Does he have a point? I believe he does.

When you bring up pollution with most people, the image that naturally pops into their head is going to be a smoking car exhaust, an industrial sector, a mountain of rotting tires. Yet despite significantly cleaner cars and tighter environmental regulations than 30 years ago, negative human impact is rapidly becoming an even more critical concern. What do the above mentioned contributors of pollution have in common? For every human in an industrialized nation, the demand for these pollutant contributors increases. We have made progress in the improving the environmental qualities of these factors, yet we simply cannot keep up with the quantities and demand reflected by a rapidly growing industrialized population.

The chicken or the egg? In this case, it's not which came first, it's which one has gotta go. Do we sacrifice our freedom to technologically innovate, our transportation, our standard of living, whilst merely delaying the inevitable destruction of our health and planet, just for the sake of ignoring the controversial root of the problem? In my eyes, a sustainable solution is far more feasible than futile delay. And let's not forget that this type of pollution isn't the only wall overpopulation will eventually lead us into; fresh water, 2% of water on Earth, is already very finite.

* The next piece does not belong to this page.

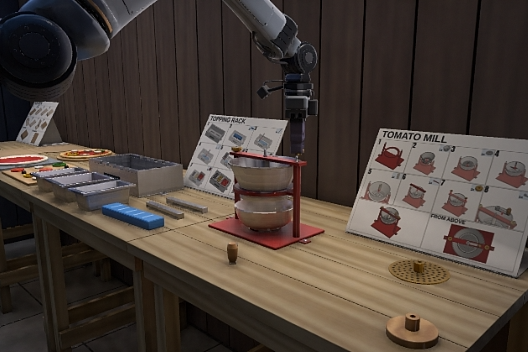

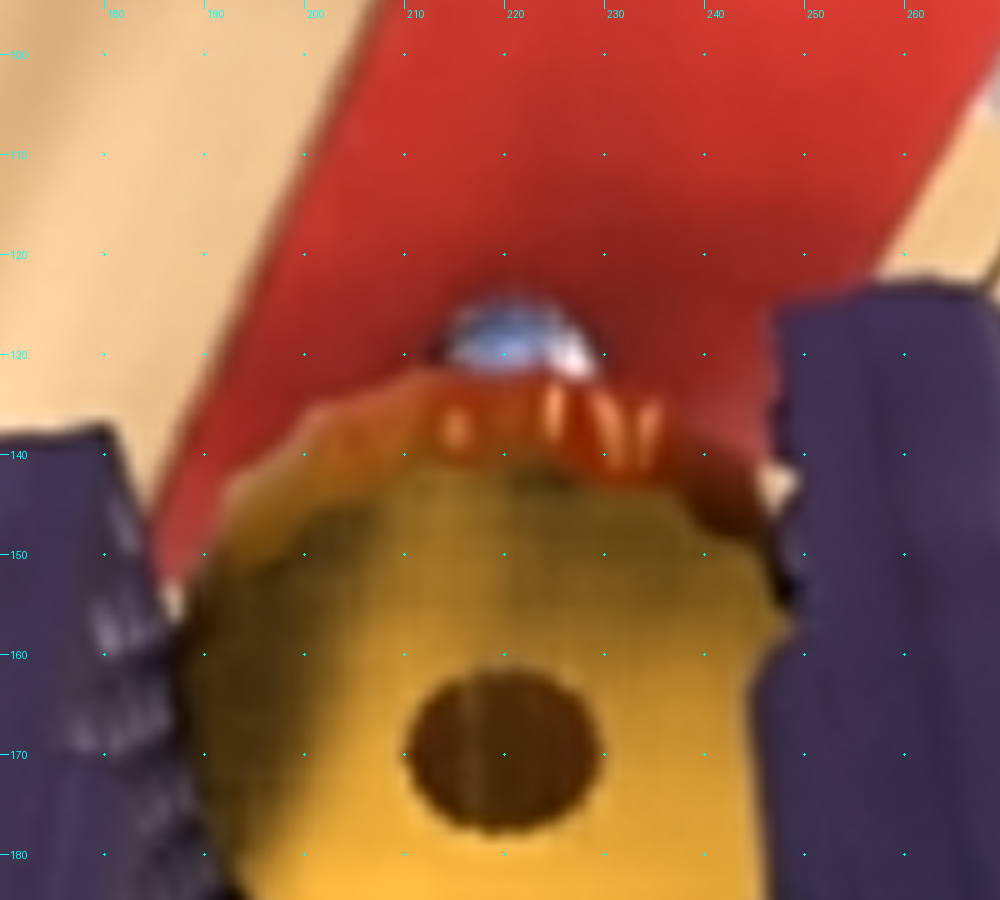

Previously featured on CSNBC, Green Chip Stocks (http://www.greenchipstocks.com) even states:
"The Earth is running out of fresh water."and "...the water industry closely resembles the oil industry in its infancy..." recommending early investment in fresh water as a precious resource. Population growth in Africa has repeatedly outpaced the development of agriculture to feed children. An estimated 97% of urban Indian drinking water is contaminated with human feces. We can hit many birds with one stone.

As Feeney puts it:
"Inevitably, our numbers will come down, whether voluntarily or through such natural means as famine or disease."